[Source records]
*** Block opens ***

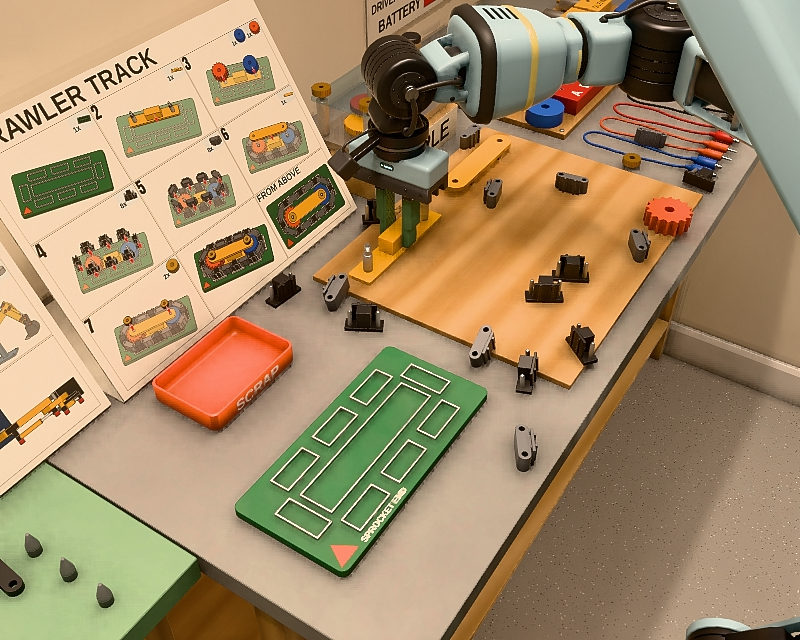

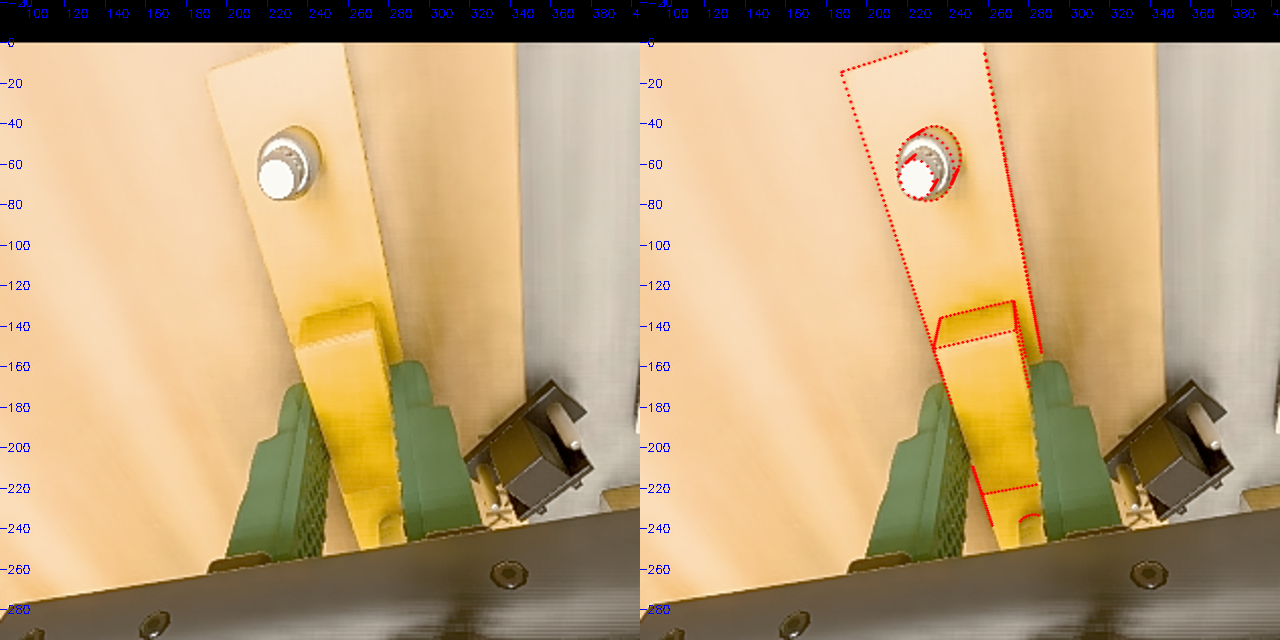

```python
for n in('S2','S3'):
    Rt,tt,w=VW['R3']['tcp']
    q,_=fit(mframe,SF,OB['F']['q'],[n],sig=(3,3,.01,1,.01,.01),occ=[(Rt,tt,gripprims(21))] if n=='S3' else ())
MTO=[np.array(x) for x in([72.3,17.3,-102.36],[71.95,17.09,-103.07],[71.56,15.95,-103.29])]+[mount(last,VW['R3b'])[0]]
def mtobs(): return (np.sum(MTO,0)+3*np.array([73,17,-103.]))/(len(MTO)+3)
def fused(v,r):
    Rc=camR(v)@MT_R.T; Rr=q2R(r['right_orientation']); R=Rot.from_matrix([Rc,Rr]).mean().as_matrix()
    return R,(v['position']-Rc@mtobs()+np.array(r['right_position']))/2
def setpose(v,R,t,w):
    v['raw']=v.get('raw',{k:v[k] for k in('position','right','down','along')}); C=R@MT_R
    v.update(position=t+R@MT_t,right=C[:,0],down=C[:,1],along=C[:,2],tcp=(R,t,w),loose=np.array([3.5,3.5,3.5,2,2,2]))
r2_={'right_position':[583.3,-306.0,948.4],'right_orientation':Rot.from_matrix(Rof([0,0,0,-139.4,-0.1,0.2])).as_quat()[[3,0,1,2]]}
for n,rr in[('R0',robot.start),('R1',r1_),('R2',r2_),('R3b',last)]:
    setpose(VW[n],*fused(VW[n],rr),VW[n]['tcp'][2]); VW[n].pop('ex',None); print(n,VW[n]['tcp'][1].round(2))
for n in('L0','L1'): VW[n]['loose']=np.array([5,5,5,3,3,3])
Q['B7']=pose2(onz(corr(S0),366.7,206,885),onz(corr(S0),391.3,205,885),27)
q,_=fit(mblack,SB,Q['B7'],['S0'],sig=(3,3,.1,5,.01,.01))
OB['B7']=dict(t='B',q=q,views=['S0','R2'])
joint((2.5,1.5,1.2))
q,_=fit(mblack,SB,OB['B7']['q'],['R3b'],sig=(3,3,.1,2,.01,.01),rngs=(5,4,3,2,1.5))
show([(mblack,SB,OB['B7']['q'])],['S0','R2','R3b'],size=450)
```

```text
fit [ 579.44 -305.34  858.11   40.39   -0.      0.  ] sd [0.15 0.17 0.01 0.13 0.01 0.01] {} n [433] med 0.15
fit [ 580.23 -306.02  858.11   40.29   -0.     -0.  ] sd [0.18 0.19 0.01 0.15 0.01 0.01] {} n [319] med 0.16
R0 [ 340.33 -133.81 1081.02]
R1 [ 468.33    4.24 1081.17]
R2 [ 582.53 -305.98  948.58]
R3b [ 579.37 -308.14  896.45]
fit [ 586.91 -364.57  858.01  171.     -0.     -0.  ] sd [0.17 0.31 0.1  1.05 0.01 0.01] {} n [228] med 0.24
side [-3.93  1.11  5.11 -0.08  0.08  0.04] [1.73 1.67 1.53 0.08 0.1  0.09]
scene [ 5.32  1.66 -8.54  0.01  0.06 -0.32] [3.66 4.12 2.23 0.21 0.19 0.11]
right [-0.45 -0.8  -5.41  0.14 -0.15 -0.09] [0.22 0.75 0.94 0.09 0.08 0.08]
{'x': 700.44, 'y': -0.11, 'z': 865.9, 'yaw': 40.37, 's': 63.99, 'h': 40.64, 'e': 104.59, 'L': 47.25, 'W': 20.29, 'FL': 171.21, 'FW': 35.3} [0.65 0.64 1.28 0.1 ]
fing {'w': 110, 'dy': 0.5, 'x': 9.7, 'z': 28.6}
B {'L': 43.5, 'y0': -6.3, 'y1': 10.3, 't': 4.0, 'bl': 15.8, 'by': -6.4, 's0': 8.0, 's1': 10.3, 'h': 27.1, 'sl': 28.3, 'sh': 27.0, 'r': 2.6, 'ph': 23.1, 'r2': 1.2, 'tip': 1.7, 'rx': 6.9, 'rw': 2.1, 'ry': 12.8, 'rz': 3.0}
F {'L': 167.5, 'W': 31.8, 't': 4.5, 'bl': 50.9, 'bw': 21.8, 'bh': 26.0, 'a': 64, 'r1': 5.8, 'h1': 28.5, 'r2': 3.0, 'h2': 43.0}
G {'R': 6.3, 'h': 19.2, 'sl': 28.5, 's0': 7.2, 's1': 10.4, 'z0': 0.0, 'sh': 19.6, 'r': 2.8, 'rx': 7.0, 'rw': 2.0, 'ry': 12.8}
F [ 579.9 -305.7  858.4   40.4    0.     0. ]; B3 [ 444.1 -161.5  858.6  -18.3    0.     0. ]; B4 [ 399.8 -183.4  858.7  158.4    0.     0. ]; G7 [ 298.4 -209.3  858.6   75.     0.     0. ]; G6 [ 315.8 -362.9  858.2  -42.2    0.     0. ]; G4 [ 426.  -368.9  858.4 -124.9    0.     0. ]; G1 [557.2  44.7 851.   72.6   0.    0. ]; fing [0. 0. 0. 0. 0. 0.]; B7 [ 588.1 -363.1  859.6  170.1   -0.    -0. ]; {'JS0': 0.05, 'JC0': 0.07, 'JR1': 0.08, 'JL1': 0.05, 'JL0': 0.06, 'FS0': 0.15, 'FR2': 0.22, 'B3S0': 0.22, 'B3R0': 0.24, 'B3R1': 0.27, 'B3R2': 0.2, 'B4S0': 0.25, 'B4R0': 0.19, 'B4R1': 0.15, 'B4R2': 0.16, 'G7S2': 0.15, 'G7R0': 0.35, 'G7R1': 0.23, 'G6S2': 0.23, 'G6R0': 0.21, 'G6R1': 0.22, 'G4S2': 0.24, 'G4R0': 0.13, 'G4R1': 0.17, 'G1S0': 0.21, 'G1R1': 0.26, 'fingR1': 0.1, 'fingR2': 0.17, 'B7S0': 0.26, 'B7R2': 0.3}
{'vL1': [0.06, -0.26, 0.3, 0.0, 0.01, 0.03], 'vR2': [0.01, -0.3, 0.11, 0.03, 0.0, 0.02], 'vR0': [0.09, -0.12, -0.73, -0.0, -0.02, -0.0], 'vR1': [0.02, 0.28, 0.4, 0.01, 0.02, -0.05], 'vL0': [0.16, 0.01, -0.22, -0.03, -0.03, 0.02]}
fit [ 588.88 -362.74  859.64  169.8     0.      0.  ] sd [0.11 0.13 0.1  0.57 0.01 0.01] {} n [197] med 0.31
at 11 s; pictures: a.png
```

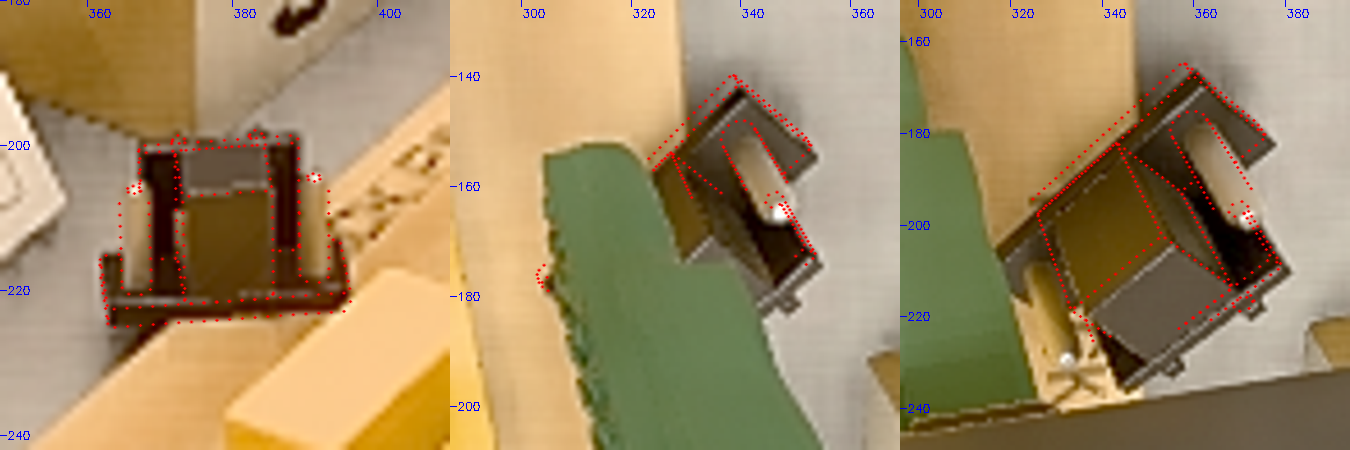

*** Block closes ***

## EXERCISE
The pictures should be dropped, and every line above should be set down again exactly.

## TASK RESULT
```python
for n in('S2','S3'):
    Rt,tt,w=VW['R3']['tcp']
    q,_=fit(mframe,SF,OB['F']['q'],[n],sig=(3,3,.01,1,.01,.01),occ=[(Rt,tt,gripprims(21))] if n=='S3' else ())
MTO=[np.array(x) for x in([72.3,17.3,-102.36],[71.95,17.09,-103.07],[71.56,15.95,-103.29])]+[mount(last,VW['R3b'])[0]]
def mtobs(): return (np.sum(MTO,0)+3*np.array([73,17,-103.]))/(len(MTO)+3)
def fused(v,r):
    Rc=camR(v)@MT_R.T; Rr=q2R(r['right_orientation']); R=Rot.from_matrix([Rc,Rr]).mean().as_matrix()
    return R,(v['position']-Rc@mtobs()+np.array(r['right_position']))/2
def setpose(v,R,t,w):
    v['raw']=v.get('raw',{k:v[k] for k in('position','right','down','along')}); C=R@MT_R
    v.update(position=t+R@MT_t,right=C[:,0],down=C[:,1],along=C[:,2],tcp=(R,t,w),loose=np.array([3.5,3.5,3.5,2,2,2]))
r2_={'right_position':[583.3,-306.0,948.4],'right_orientation':Rot.from_matrix(Rof([0,0,0,-139.4,-0.1,0.2])).as_quat()[[3,0,1,2]]}
for n,rr in[('R0',robot.start),('R1',r1_),('R2',r2_),('R3b',last)]:
    setpose(VW[n],*fused(VW[n],rr),VW[n]['tcp'][2]); VW[n].pop('ex',None); print(n,VW[n]['tcp'][1].round(2))
for n in('L0','L1'): VW[n]['loose']=np.array([5,5,5,3,3,3])
Q['B7']=pose2(onz(corr(S0),366.7,206,885),onz(corr(S0),391.3,205,885),27)
q,_=fit(mblack,SB,Q['B7'],['S0'],sig=(3,3,.1,5,.01,.01))
OB['B7']=dict(t='B',q=q,views=['S0','R2'])
joint((2.5,1.5,1.2))
q,_=fit(mblack,SB,OB['B7']['q'],['R3b'],sig=(3,3,.1,2,.01,.01),rngs=(5,4,3,2,1.5))
show([(mblack,SB,OB['B7']['q'])],['S0','R2','R3b'],size=450)
```

```text
fit [ 579.44 -305.34  858.11   40.39   -0.      0.  ] sd [0.15 0.17 0.01 0.13 0.01 0.01] {} n [433] med 0.15
fit [ 580.23 -306.02  858.11   40.29   -0.     -0.  ] sd [0.18 0.19 0.01 0.15 0.01 0.01] {} n [319] med 0.16
R0 [ 340.33 -133.81 1081.02]
R1 [ 468.33    4.24 1081.17]
R2 [ 582.53 -305.98  948.58]
R3b [ 579.37 -308.14  896.45]
fit [ 586.91 -364.57  858.01  171.     -0.     -0.  ] sd [0.17 0.31 0.1  1.05 0.01 0.01] {} n [228] med 0.24
side [-3.93  1.11  5.11 -0.08  0.08  0.04] [1.73 1.67 1.53 0.08 0.1  0.09]
scene [ 5.32  1.66 -8.54  0.01  0.06 -0.32] [3.66 4.12 2.23 0.21 0.19 0.11]
right [-0.45 -0.8  -5.41  0.14 -0.15 -0.09] [0.22 0.75 0.94 0.09 0.08 0.08]
{'x': 700.44, 'y': -0.11, 'z': 865.9, 'yaw': 40.37, 's': 63.99, 'h': 40.64, 'e': 104.59, 'L': 47.25, 'W': 20.29, 'FL': 171.21, 'FW': 35.3} [0.65 0.64 1.28 0.1 ]
fing {'w': 110, 'dy': 0.5, 'x': 9.7, 'z': 28.6}
B {'L': 43.5, 'y0': -6.3, 'y1': 10.3, 't': 4.0, 'bl': 15.8, 'by': -6.4, 's0': 8.0, 's1': 10.3, 'h': 27.1, 'sl': 28.3, 'sh': 27.0, 'r': 2.6, 'ph': 23.1, 'r2': 1.2, 'tip': 1.7, 'rx': 6.9, 'rw': 2.1, 'ry': 12.8, 'rz': 3.0}
F {'L': 167.5, 'W': 31.8, 't': 4.5, 'bl': 50.9, 'bw': 21.8, 'bh': 26.0, 'a': 64, 'r1': 5.8, 'h1': 28.5, 'r2': 3.0, 'h2': 43.0}
G {'R': 6.3, 'h': 19.2, 'sl': 28.5, 's0': 7.2, 's1': 10.4, 'z0': 0.0, 'sh': 19.6, 'r': 2.8, 'rx': 7.0, 'rw': 2.0, 'ry': 12.8}
F [ 579.9 -305.7  858.4   40.4    0.     0. ]; B3 [ 444.1 -161.5  858.6  -18.3    0.     0. ]; B4 [ 399.8 -183.4  858.7  158.4    0.     0. ]; G7 [ 298.4 -209.3  858.6   75.     0.     0. ]; G6 [ 315.8 -362.9  858.2  -42.2    0.     0. ]; G4 [ 426.  -368.9  858.4 -124.9    0.     0. ]; G1 [557.2  44.7 851.   72.6   0.    0. ]; fing [0. 0. 0. 0. 0. 0.]; B7 [ 588.1 -363.1  859.6  170.1   -0.    -0. ]; {'JS0': 0.05, 'JC0': 0.07, 'JR1': 0.08, 'JL1': 0.05, 'JL0': 0.06, 'FS0': 0.15, 'FR2': 0.22, 'B3S0': 0.22, 'B3R0': 0.24, 'B3R1': 0.27, 'B3R2': 0.2, 'B4S0': 0.25, 'B4R0': 0.19, 'B4R1': 0.15, 'B4R2': 0.16, 'G7S2': 0.15, 'G7R0': 0.35, 'G7R1': 0.23, 'G6S2': 0.23, 'G6R0': 0.21, 'G6R1': 0.22, 'G4S2': 0.24, 'G4R0': 0.13, 'G4R1': 0.17, 'G1S0': 0.21, 'G1R1': 0.26, 'fingR1': 0.1, 'fingR2': 0.17, 'B7S0': 0.26, 'B7R2': 0.3}
{'vL1': [0.06, -0.26, 0.3, 0.0, 0.01, 0.03], 'vR2': [0.01, -0.3, 0.11, 0.03, 0.0, 0.02], 'vR0': [0.09, -0.12, -0.73, -0.0, -0.02, -0.0], 'vR1': [0.02, 0.28, 0.4, 0.01, 0.02, -0.05], 'vL0': [0.16, 0.01, -0.22, -0.03, -0.03, 0.02]}
fit [ 588.88 -362.74  859.64  169.8     0.      0.  ] sd [0.11 0.13 0.1  0.57 0.01 0.01] {} n [197] med 0.31
at 11 s; pictures: a.png
```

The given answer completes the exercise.